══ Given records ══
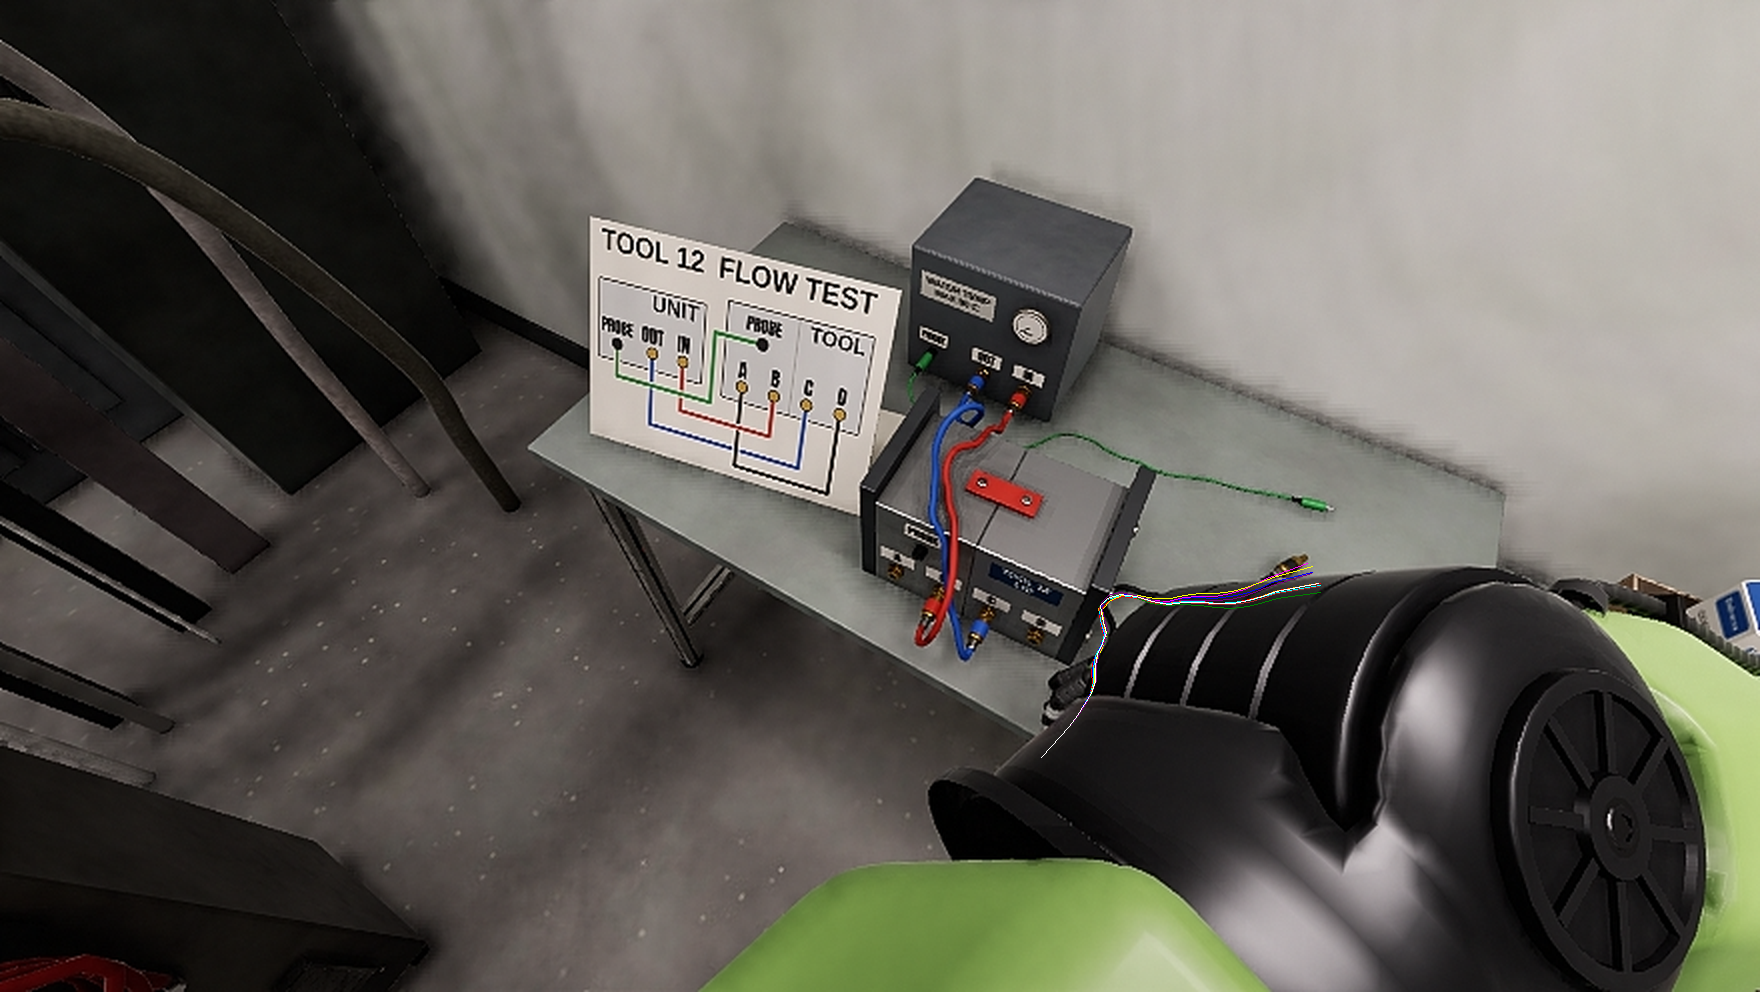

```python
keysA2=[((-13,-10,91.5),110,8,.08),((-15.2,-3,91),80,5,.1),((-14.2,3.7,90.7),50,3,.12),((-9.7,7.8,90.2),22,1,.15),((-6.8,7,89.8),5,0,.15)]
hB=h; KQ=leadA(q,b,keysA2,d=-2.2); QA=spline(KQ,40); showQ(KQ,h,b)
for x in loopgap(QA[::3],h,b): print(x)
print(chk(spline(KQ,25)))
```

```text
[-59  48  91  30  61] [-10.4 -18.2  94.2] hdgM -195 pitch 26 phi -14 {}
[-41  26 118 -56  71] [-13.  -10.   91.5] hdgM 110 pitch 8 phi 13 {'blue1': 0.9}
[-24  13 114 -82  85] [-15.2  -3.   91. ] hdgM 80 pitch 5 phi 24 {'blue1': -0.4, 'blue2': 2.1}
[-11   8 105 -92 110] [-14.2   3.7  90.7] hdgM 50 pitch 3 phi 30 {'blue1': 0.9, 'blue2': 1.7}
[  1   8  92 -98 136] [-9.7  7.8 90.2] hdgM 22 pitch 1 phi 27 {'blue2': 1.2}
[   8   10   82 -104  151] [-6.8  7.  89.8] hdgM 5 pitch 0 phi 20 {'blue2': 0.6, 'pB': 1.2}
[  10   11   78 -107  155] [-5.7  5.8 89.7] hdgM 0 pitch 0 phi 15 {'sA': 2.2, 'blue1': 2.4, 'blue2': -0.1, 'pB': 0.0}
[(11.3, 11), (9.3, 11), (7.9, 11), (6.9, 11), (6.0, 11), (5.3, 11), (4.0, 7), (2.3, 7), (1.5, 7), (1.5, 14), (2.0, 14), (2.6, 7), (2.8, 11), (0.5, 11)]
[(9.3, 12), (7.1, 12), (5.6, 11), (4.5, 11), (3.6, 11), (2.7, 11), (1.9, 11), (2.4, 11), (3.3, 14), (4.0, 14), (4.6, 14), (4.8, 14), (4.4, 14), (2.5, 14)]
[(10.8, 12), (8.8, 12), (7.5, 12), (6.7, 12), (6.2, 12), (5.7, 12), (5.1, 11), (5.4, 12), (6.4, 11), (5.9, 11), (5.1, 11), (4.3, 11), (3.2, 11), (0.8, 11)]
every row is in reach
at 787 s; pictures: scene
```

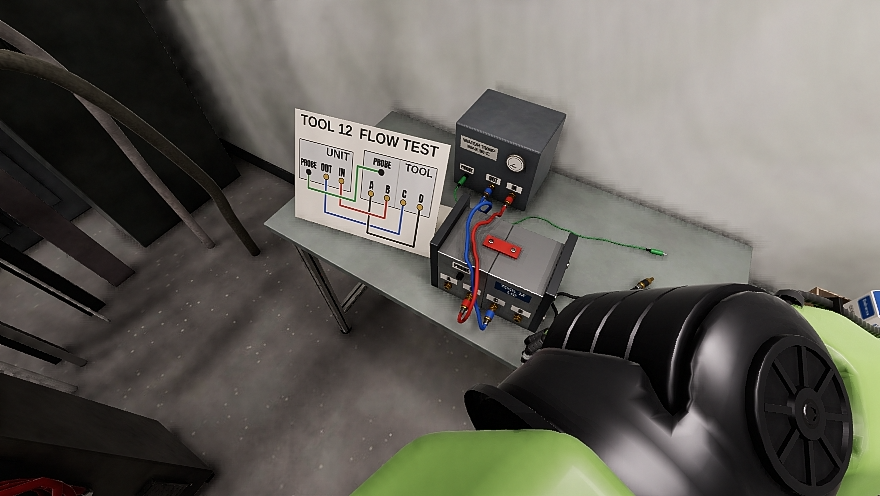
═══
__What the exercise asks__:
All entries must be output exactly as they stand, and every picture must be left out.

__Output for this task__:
```python
keysA2=[((-13,-10,91.5),110,8,.08),((-15.2,-3,91),80,5,.1),((-14.2,3.7,90.7),50,3,.12),((-9.7,7.8,90.2),22,1,.15),((-6.8,7,89.8),5,0,.15)]
hB=h; KQ=leadA(q,b,keysA2,d=-2.2); QA=spline(KQ,40); showQ(KQ,h,b)
for x in loopgap(QA[::3],h,b): print(x)
print(chk(spline(KQ,25)))
```

```text
[-59  48  91  30  61] [-10.4 -18.2  94.2] hdgM -195 pitch 26 phi -14 {}
[-41  26 118 -56  71] [-13.  -10.   91.5] hdgM 110 pitch 8 phi 13 {'blue1': 0.9}
[-24  13 114 -82  85] [-15.2  -3.   91. ] hdgM 80 pitch 5 phi 24 {'blue1': -0.4, 'blue2': 2.1}
[-11   8 105 -92 110] [-14.2   3.7  90.7] hdgM 50 pitch 3 phi 30 {'blue1': 0.9, 'blue2': 1.7}
[  1   8  92 -98 136] [-9.7  7.8 90.2] hdgM 22 pitch 1 phi 27 {'blue2': 1.2}
[   8   10   82 -104  151] [-6.8  7.  89.8] hdgM 5 pitch 0 phi 20 {'blue2': 0.6, 'pB': 1.2}
[  10   11   78 -107  155] [-5.7  5.8 89.7] hdgM 0 pitch 0 phi 15 {'sA': 2.2, 'blue1': 2.4, 'blue2': -0.1, 'pB': 0.0}
[(11.3, 11), (9.3, 11), (7.9, 11), (6.9, 11), (6.0, 11), (5.3, 11), (4.0, 7), (2.3, 7), (1.5, 7), (1.5, 14), (2.0, 14), (2.6, 7), (2.8, 11), (0.5, 11)]
[(9.3, 12), (7.1, 12), (5.6, 11), (4.5, 11), (3.6, 11), (2.7, 11), (1.9, 11), (2.4, 11), (3.3, 14), (4.0, 14), (4.6, 14), (4.8, 14), (4.4, 14), (2.5, 14)]
[(10.8, 12), (8.8, 12), (7.5, 12), (6.7, 12), (6.2, 12), (5.7, 12), (5.1, 11), (5.4, 12), (6.4, 11), (5.9, 11), (5.1, 11), (4.3, 11), (3.2, 11), (0.8, 11)]
every row is in reach
at 787 s; pictures: scene
```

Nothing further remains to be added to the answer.